Radley Hall is said to be the finest
early 18th century mansion in Berkshire: Three storeys across nine bays of
red brick, with Sunningwell limestone dressings. The details are mostlty restrained early Georgian Baroque in style along with some inspired by the late Italian renaissance. It was erected from 1721 by Townesend and Peisley of Oxford for
Sir John Stonhouse, a man who had two baronetcies. Thomas Hearne saw it
still being built six years later. Capability Brown did some work on the
house in 1771 and a young Turner in painted a picture of it eighteen
years later.

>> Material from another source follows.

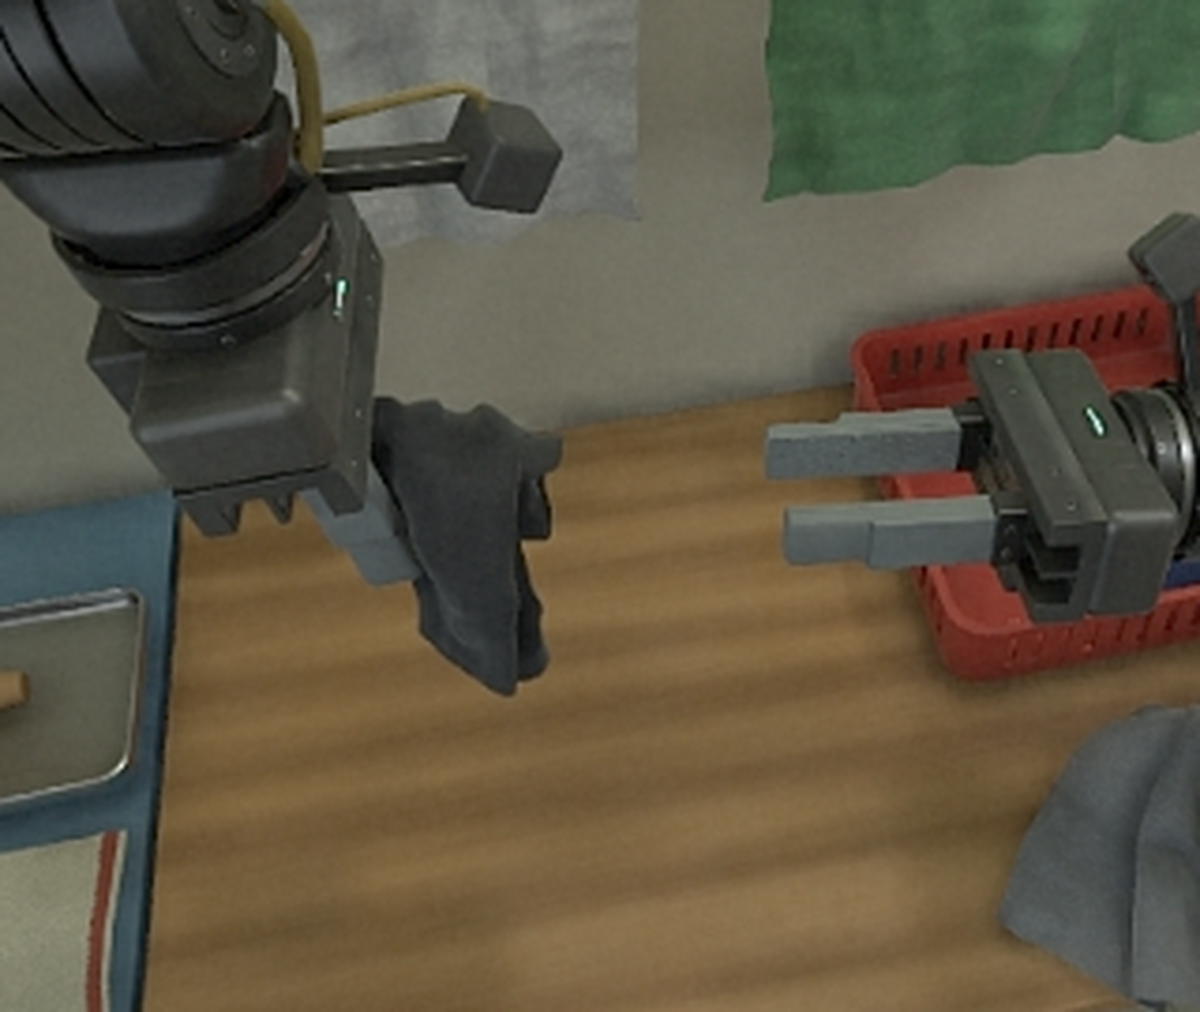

Inside, the wooden staircases are very fine and some of the
rooms have other interesting features, such as painted panelling, 17th
century woodwork from the chapel at Merton College, Oxford and a Bassae
Ionic screen. In
1795, Admiral Sir George Bowyer inherited the place. His son, also Sir
George, tried to find coal on his Bayworth estate and got into financial difficulties
as a result. He was forced to rent out Radley Hall and it became the home of
the newly founded Radley College in 1847. Other buildings were added, joined
to the hall around a cloister. These include a Gothic Revival chapel built
after the school purchased the estate in 1889. It has an early 16th century
Belgian wooden altarpiece showing scenes of the Passion of Christ. It was
given to the school by its founder in order to instill an appreciation of
the arts in the boys.
Radley College
is an independent school located near Abingdon.